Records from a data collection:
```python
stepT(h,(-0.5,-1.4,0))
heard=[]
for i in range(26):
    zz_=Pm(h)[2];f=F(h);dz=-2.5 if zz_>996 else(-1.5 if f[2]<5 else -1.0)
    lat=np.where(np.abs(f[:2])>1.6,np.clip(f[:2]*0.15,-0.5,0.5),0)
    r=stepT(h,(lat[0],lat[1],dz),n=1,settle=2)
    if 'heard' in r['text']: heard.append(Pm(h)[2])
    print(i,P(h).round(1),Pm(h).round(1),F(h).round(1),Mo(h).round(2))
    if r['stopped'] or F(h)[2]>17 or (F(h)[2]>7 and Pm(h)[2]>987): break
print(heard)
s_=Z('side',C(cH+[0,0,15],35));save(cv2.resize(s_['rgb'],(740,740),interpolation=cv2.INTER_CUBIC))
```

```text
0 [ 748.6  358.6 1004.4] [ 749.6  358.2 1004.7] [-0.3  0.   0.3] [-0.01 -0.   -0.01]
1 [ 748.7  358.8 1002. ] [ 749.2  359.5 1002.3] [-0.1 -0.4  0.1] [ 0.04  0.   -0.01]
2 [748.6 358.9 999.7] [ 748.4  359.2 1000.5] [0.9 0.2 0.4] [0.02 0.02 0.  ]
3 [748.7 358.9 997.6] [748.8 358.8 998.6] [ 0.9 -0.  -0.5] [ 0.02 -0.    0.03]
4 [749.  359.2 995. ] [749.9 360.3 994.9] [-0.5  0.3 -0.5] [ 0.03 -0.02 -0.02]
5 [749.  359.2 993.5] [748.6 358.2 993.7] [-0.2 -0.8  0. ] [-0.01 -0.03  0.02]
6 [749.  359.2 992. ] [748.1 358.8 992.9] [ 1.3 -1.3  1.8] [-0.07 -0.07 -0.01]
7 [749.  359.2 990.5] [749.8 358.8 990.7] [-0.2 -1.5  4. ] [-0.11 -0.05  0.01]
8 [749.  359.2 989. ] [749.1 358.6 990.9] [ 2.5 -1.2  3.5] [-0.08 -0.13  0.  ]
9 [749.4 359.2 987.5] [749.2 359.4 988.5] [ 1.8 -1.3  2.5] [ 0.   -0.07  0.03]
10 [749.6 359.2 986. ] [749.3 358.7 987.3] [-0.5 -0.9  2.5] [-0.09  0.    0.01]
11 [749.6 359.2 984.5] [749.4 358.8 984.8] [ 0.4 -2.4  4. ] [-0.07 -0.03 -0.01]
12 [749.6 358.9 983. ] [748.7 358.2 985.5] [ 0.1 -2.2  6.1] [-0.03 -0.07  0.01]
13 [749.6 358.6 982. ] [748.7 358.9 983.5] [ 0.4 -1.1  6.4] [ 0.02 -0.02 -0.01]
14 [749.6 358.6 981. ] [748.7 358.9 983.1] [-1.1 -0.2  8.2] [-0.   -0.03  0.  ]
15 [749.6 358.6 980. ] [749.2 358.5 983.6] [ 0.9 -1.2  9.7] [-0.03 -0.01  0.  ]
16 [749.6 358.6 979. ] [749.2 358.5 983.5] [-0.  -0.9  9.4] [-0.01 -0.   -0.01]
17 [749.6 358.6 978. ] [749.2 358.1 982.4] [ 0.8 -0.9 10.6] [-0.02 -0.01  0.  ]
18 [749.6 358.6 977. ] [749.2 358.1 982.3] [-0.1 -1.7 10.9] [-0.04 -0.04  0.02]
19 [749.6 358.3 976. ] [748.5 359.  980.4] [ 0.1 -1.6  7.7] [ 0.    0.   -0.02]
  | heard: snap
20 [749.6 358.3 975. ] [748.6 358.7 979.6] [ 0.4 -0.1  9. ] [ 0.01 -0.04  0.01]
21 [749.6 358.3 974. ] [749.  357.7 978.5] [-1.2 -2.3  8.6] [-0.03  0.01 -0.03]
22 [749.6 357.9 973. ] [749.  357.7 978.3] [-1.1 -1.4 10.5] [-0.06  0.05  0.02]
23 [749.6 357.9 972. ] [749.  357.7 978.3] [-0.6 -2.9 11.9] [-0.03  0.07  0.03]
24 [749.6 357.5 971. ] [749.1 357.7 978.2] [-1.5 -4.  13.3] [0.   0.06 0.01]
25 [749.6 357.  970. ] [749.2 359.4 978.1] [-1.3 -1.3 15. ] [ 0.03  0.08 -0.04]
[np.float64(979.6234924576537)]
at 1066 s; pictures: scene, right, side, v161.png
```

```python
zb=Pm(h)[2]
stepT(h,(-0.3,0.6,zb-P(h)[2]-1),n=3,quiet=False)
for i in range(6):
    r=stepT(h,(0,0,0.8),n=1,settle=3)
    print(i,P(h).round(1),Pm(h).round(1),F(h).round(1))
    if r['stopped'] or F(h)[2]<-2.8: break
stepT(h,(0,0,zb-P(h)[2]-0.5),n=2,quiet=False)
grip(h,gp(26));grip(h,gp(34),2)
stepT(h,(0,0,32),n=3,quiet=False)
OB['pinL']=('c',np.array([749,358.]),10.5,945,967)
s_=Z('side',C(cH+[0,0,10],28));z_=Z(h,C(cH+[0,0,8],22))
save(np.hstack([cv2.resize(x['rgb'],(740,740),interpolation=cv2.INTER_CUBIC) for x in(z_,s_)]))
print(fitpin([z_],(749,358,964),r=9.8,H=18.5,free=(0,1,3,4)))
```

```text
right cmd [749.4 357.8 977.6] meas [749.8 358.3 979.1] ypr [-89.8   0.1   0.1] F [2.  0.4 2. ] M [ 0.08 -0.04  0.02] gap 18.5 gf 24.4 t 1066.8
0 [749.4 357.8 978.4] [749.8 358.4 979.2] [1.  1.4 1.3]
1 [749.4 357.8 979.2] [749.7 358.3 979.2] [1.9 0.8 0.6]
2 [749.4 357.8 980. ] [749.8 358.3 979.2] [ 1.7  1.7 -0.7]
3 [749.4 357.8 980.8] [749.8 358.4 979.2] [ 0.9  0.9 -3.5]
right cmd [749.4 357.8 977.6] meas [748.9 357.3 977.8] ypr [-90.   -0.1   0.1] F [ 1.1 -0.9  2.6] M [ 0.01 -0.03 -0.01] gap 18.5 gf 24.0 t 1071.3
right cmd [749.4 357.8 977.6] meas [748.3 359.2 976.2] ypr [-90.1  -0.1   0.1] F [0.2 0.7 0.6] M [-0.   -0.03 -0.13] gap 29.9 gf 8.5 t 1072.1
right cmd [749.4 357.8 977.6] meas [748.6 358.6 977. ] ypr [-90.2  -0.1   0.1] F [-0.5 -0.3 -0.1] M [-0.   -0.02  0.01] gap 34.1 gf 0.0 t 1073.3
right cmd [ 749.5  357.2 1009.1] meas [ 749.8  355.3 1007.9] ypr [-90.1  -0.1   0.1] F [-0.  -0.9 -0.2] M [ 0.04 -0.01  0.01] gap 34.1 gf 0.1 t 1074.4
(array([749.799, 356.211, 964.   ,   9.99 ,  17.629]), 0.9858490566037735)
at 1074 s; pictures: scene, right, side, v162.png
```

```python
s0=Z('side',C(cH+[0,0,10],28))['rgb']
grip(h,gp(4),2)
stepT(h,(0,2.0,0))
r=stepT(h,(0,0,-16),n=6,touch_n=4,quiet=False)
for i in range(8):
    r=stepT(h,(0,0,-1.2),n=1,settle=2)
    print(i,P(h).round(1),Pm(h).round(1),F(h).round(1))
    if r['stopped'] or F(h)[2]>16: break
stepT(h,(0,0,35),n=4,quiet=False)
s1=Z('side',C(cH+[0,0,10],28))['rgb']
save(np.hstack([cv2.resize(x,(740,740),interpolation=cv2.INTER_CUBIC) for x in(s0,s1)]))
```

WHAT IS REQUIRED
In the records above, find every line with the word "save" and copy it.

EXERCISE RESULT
s_=Z('side',C(cH+[0,0,15],35));save(cv2.resize(s_['rgb'],(740,740),interpolation=cv2.INTER_CUBIC))
save(np.hstack([cv2.resize(x['rgb'],(740,740),interpolation=cv2.INTER_CUBIC) for x in(z_,s_)]))
save(np.hstack([cv2.resize(x,(740,740),interpolation=cv2.INTER_CUBIC) for x in(s0,s1)]))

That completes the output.